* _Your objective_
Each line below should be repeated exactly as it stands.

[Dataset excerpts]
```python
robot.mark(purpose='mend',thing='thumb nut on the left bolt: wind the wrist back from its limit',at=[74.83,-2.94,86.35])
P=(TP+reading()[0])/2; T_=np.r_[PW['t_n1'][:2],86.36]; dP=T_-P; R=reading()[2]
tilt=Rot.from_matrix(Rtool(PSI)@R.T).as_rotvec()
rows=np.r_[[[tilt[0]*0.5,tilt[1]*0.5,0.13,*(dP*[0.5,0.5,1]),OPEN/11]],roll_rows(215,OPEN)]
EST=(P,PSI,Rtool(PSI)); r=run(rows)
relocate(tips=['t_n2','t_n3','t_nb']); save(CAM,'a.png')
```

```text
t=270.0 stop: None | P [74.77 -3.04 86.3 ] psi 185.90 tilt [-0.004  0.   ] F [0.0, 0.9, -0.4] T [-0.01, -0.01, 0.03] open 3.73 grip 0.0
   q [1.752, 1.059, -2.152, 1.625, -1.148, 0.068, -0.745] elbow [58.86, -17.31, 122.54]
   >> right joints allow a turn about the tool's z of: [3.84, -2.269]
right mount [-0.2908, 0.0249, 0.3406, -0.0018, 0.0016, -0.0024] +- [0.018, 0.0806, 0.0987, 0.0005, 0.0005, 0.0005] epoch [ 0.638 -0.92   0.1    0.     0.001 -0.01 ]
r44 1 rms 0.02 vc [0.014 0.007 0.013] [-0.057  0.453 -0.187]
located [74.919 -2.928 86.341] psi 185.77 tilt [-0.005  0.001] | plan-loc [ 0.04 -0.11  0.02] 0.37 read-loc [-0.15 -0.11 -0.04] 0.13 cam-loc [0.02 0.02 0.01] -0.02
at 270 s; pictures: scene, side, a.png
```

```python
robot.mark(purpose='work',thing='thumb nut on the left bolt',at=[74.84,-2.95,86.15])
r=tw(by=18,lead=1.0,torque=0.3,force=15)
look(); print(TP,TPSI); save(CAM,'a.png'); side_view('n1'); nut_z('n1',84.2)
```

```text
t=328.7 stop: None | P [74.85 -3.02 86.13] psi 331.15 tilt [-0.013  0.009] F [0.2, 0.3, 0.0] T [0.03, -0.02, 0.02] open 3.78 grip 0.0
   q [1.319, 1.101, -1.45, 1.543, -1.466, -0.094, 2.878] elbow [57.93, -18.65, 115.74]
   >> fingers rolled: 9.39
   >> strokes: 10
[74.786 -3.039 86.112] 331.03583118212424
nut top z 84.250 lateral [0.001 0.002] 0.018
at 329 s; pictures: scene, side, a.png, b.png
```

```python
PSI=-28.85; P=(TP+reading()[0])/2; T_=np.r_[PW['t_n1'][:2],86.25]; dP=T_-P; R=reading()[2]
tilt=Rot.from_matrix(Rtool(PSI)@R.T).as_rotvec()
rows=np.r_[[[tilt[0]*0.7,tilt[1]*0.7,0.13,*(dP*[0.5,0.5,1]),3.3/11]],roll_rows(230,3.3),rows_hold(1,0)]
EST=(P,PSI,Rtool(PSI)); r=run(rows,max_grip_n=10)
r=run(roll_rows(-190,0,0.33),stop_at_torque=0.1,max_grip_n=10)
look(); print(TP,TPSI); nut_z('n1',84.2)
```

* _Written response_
```python
robot.mark(purpose='mend',thing='thumb nut on the left bolt: wind the wrist back from its limit',at=[74.83,-2.94,86.35])
P=(TP+reading()[0])/2; T_=np.r_[PW['t_n1'][:2],86.36]; dP=T_-P; R=reading()[2]
tilt=Rot.from_matrix(Rtool(PSI)@R.T).as_rotvec()
rows=np.r_[[[tilt[0]*0.5,tilt[1]*0.5,0.13,*(dP*[0.5,0.5,1]),OPEN/11]],roll_rows(215,OPEN)]
EST=(P,PSI,Rtool(PSI)); r=run(rows)
relocate(tips=['t_n2','t_n3','t_nb']); save(CAM,'a.png')
```

```text
t=270.0 stop: None | P [74.77 -3.04 86.3 ] psi 185.90 tilt [-0.004  0.   ] F [0.0, 0.9, -0.4] T [-0.01, -0.01, 0.03] open 3.73 grip 0.0
   q [1.752, 1.059, -2.152, 1.625, -1.148, 0.068, -0.745] elbow [58.86, -17.31, 122.54]
   >> right joints allow a turn about the tool's z of: [3.84, -2.269]
right mount [-0.2908, 0.0249, 0.3406, -0.0018, 0.0016, -0.0024] +- [0.018, 0.0806, 0.0987, 0.0005, 0.0005, 0.0005] epoch [ 0.638 -0.92   0.1    0.     0.001 -0.01 ]
r44 1 rms 0.02 vc [0.014 0.007 0.013] [-0.057  0.453 -0.187]
located [74.919 -2.928 86.341] psi 185.77 tilt [-0.005  0.001] | plan-loc [ 0.04 -0.11  0.02] 0.37 read-loc [-0.15 -0.11 -0.04] 0.13 cam-loc [0.02 0.02 0.01] -0.02
at 270 s; pictures: scene, side, a.png
```

```python
robot.mark(purpose='work',thing='thumb nut on the left bolt',at=[74.84,-2.95,86.15])
r=tw(by=18,lead=1.0,torque=0.3,force=15)
look(); print(TP,TPSI); save(CAM,'a.png'); side_view('n1'); nut_z('n1',84.2)
```

```text
t=328.7 stop: None | P [74.85 -3.02 86.13] psi 331.15 tilt [-0.013  0.009] F [0.2, 0.3, 0.0] T [0.03, -0.02, 0.02] open 3.78 grip 0.0
   q [1.319, 1.101, -1.45, 1.543, -1.466, -0.094, 2.878] elbow [57.93, -18.65, 115.74]
   >> fingers rolled: 9.39
   >> strokes: 10
[74.786 -3.039 86.112] 331.03583118212424
nut top z 84.250 lateral [0.001 0.002] 0.018
at 329 s; pictures: scene, side, a.png, b.png
```

```python
PSI=-28.85; P=(TP+reading()[0])/2; T_=np.r_[PW['t_n1'][:2],86.25]; dP=T_-P; R=reading()[2]
tilt=Rot.from_matrix(Rtool(PSI)@R.T).as_rotvec()
rows=np.r_[[[tilt[0]*0.7,tilt[1]*0.7,0.13,*(dP*[0.5,0.5,1]),3.3/11]],roll_rows(230,3.3),rows_hold(1,0)]
EST=(P,PSI,Rtool(PSI)); r=run(rows,max_grip_n=10)
r=run(roll_rows(-190,0,0.33),stop_at_torque=0.1,max_grip_n=10)
look(); print(TP,TPSI); nut_z('n1',84.2)
```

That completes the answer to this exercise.